24 Heures du Mans ou Le Mans, como é mais conhecida, foi por muito tempo a principal corrida do mundo. Na década de 50, essa corrida recebia a mesma atenção do que toda a temporada de Formula1. No ano de 1955, este evento, considerado então o maior evento do ano, tinha alguns “temperos” a mais. O espírito nacionalista atingia seu ápice nas pistas de corrida quando os favoritos eram os carros da Jaguar e os da Mercedes, os flechas de prata.

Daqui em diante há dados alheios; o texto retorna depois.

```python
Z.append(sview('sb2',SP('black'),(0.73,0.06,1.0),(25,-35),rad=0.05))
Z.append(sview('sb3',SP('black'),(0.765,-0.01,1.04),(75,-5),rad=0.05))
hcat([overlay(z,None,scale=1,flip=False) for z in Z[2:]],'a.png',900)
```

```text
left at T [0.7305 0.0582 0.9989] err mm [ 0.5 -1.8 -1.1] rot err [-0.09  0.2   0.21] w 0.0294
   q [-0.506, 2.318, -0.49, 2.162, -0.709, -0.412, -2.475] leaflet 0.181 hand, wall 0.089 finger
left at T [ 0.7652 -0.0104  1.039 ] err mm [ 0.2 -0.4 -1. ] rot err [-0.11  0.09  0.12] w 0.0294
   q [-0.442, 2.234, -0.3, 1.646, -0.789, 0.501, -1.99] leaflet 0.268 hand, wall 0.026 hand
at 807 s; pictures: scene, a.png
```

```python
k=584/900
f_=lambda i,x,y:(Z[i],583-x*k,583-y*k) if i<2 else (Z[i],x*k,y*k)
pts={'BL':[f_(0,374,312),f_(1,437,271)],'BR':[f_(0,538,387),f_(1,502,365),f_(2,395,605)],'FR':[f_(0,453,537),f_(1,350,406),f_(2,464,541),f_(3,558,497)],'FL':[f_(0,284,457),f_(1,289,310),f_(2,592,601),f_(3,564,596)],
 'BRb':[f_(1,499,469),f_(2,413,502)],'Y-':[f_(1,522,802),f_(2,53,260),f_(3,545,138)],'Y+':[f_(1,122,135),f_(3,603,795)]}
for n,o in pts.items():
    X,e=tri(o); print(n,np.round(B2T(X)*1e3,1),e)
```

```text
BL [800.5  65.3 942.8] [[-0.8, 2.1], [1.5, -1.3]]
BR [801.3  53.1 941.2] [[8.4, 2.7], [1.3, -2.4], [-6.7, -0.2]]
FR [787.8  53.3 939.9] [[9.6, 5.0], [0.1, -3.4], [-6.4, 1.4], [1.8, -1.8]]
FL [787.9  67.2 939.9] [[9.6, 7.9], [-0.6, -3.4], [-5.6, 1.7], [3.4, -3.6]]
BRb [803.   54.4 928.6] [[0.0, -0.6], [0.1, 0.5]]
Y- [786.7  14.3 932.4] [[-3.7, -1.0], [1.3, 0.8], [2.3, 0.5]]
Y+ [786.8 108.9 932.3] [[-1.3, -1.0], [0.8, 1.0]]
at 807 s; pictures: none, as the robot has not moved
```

Por ser uma prova de duração, as equipes grandes levavam mais de um carro, naquele ano essas duas equipes levaram 3 cada.

A Jaguar, que na época era uma pequena fábrica, já havia ganhado em 51 e 53, inflava o orgulho dos ingleses, que até hoje se consideram o país do automobilismo (com razão).

Do outro lado, a Mercedes, que teve sua fábrica destruída na Segunda Guerra Mundial (SGM), queria mostrar sua capacidade ao se reerguer de forma maiúscula (cabe aqui um elogio ao povo alemão por sua capacidade de se reconstruir).

Apesar do envolvimento direto dessas duas nações, havia outra que aguardava silenciosamente (OK, nem tanto) o desdobrar deste episódio, a França, os locais. O sentimento contra os alemães, proveniente da ocupação alemã durante a SGM, fez com que os locais somassem aos ingleses na torcida pela Jaguar, queriam ser vingados.

Mas havia um detalhe muito importante, que diminuía a chance dessa vingança acontecer, os pilotos.

A dupla principal da Mercedes era formada por Stirling Moss, na época uma estrela britânica em ascensão e o lendário Juan Manuel Fangio. O francês de 55 anos, Pierre Levegh formava dupla com John Fitch em outra Mercedes.

A melhor dupla da Jaguar, era formada por Mike Hawthorn, um piloto que farreava até tarde da noite e na manhã seguinte estava pilotando, de gravata borboleta, diga-se de passagem. Seu companheiro era Ivor Bueb, que em nenhuma condição estaria se quer perto do nível dos três anteriores. Sabia-se que mesmo que Mike conseguisse ficar na frente e abrir certa vantagem, quando passasse o carro para Ivor, Moss recuperaria a vantagem facilmente. O time inglês precisava pensar em algo.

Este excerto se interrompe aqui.